Special Civil Actions Initiated by Petition: Review of COA and COMELEC Decisions (Rule 64)

Tomas Osmena vs. COA (GR 188818)

Rule 64 of the Rules of Court governs the procedure for the review of judgments and final orders or resolutions of the Commission on Elections and the COA. Section 3 of the same Rule provides for a 30-day period, counted from the notice of the judgment or final order or resolution sought to be reviewed, to file the petition for certiorari. The Rule further states that the filing of a motion for reconsideration of the said judgment or final order or resolution interrupts the 30-day period.


Osmea cites the mandatory medical check-ups he had to undergo in Houston, Texas after his cancer surgery in April 2009 as reason for the delay in filing his petition for certiorari. Due to his weakened state of health, he claims that he could not very well be expected to be bothered by the affairs of his office and had to focus only on his medical treatment. He could not require his office to attend to the case as he was being charged in his personal capacity.

We find Osmeas reasons sufficient to justify a relaxation of the Rules. Although the service of the June 8, 2009 Resolution of the COA was validly made on June 29, 2009 through the notice sent to the Office of the Mayor of Cebu City, we consider July 15, 2009 the date he reported back to office as the effective date when he was actually notified of the resolution, and the reckoning date of the period to appeal. If we were to rule otherwise, we would be denying Osmea of his right to appeal the Decision of the COA, despite the merits of his case.

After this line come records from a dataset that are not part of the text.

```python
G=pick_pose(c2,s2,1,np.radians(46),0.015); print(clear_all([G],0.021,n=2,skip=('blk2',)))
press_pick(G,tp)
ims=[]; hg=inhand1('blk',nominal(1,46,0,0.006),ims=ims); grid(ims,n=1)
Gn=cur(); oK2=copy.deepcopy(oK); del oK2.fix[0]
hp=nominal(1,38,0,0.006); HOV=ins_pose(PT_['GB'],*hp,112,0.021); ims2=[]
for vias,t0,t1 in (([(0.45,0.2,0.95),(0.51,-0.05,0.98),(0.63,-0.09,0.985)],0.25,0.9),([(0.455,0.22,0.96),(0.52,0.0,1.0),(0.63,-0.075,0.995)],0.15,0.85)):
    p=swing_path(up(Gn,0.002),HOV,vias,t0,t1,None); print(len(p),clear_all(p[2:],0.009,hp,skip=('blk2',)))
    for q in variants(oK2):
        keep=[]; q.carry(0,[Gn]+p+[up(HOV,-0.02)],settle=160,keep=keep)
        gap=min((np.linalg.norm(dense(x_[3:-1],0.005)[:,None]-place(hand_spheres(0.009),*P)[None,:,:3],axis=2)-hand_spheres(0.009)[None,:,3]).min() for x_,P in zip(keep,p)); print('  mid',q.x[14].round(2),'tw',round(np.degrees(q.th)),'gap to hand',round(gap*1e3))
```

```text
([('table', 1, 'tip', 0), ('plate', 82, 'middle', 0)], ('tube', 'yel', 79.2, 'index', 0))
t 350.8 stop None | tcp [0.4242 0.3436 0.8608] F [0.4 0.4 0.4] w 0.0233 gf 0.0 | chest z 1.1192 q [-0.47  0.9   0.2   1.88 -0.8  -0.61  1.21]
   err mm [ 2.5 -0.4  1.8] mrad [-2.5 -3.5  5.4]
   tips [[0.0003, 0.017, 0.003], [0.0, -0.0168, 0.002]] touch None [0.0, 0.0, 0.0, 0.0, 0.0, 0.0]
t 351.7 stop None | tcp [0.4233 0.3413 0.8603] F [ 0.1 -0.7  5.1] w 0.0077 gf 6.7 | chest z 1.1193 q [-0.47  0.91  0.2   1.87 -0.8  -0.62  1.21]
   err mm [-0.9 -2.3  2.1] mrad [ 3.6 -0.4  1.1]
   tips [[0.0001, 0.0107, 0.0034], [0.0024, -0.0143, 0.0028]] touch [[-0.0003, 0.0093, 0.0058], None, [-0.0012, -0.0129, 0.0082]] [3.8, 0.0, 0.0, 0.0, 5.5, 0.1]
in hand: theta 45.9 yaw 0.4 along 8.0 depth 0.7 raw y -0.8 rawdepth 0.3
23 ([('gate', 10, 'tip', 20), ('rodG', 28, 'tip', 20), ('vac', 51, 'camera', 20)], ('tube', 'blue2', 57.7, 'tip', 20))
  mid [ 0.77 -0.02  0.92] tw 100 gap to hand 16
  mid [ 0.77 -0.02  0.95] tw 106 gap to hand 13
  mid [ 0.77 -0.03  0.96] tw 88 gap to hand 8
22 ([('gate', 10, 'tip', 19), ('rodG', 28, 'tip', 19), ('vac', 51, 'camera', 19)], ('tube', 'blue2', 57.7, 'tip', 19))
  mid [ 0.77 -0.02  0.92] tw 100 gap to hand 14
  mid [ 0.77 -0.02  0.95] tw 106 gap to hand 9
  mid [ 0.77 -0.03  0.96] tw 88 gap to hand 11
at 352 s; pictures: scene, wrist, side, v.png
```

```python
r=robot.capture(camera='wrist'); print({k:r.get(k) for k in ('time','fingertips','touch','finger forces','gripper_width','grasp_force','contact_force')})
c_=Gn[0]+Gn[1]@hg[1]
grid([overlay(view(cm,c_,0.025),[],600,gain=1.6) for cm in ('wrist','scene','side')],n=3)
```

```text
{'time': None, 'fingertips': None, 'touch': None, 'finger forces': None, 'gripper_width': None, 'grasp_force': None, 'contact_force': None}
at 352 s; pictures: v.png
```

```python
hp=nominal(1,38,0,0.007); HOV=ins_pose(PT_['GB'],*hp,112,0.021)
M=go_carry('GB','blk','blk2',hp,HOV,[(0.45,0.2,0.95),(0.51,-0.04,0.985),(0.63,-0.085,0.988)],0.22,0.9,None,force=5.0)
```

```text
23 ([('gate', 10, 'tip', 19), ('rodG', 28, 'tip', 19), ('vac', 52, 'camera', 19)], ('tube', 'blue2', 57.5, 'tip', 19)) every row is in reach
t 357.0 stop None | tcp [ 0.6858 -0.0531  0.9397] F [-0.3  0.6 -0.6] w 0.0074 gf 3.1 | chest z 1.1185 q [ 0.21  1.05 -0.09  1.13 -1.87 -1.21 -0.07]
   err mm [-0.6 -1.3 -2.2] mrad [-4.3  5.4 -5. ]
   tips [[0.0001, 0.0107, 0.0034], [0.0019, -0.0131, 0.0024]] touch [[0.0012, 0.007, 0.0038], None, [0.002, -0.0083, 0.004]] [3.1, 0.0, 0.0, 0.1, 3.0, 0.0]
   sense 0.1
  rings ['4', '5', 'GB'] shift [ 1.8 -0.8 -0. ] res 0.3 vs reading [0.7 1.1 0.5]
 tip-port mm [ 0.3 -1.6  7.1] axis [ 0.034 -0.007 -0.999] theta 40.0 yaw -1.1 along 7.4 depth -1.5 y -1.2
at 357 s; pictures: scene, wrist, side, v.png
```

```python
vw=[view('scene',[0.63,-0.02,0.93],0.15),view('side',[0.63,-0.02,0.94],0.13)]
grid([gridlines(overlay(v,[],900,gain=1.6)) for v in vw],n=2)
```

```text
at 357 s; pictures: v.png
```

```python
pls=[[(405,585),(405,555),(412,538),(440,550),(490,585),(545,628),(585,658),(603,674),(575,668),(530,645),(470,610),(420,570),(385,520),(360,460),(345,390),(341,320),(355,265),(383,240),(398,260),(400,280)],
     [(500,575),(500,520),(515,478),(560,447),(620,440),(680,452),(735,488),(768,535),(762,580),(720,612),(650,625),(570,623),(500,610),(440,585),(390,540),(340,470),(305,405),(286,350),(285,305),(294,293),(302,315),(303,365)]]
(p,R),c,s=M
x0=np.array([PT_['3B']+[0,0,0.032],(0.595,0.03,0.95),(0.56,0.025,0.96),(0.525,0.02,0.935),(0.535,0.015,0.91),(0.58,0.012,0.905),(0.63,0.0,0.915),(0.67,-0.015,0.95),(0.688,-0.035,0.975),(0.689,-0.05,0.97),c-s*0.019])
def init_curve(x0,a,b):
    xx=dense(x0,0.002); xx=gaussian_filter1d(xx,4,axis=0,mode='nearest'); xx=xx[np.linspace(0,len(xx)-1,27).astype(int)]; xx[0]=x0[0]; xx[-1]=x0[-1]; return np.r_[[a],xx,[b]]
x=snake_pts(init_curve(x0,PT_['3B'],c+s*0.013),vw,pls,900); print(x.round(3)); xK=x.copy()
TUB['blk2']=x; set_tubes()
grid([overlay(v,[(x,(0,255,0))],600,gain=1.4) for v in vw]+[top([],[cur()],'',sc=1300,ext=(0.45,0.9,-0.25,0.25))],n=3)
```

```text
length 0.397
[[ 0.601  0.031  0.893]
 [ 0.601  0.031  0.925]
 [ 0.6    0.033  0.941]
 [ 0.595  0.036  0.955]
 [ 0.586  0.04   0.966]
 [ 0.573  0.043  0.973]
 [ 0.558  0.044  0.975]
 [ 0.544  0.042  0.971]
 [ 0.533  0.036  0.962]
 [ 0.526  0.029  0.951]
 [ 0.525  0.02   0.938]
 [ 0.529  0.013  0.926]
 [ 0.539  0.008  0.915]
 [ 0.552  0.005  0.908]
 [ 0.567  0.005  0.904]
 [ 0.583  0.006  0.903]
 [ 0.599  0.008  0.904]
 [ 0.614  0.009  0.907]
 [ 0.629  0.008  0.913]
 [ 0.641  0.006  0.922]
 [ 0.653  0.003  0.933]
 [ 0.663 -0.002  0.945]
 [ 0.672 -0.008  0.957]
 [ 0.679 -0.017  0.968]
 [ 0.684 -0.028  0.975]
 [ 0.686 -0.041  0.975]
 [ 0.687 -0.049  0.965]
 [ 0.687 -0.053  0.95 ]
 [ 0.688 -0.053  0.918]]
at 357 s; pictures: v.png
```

Lokin vs. Comelec (GR 179431-32)

Lokin has correctly brought this special civil action for certiorari against the COMELEC to seek the review of the September 14, 2007 resolution of the COMELEC in accordance with Section 7 of Article IX-A of the 1987 Constitution, notwithstanding the oath and assumption of office by Cruz-Gonzales. The constitutional mandate is now implemented by Rule 64 of the 1997 Rules of Civil Procedure, which provides for the review of the judgments, final orders or resolutions of the COMELEC and the Commission on Audit. As Rule 64 states, the mode of review is by a petition for certiorari in accordance with Rule 65 to be filed in the Supreme Court within a limited period of 30 days. Undoubtedly, the Court has original and exclusive jurisdiction over Lokins petitions for certiorari and for mandamus against the COMELEC.

Reyna vs. COA (GR 167219)

In the absence of grave abuse of discretion, questions of fact cannot be raised in a petition for certiorari, under Rule 64 of the Rules of Court. The office of the petition for certiorari is not to correct simple errors of judgment; any resort to the said petition under Rule 64, in relation to Rule 65, of the 1997 Rules of Civil Procedure is limited to the resolution of jurisdictional issues. Accordingly, since the validity of the prepayment scheme is inherently a question of fact, the same should no longer be looked into by this Court.

Reyes vs. COA (GR 125129)

To begin with, Article IX-A, Section 7 of the Constitution provides that decision, orders of rulings of the Commission on Audit may be brought to the Supreme Court on certiorari by the aggrieved party. Under Rule 64, Section 2, 1997 Rules of Civil Procedure, judgment or final order of the Commission on Audit may be brought by an aggrieved party to this Court on certiorari under Rule 65.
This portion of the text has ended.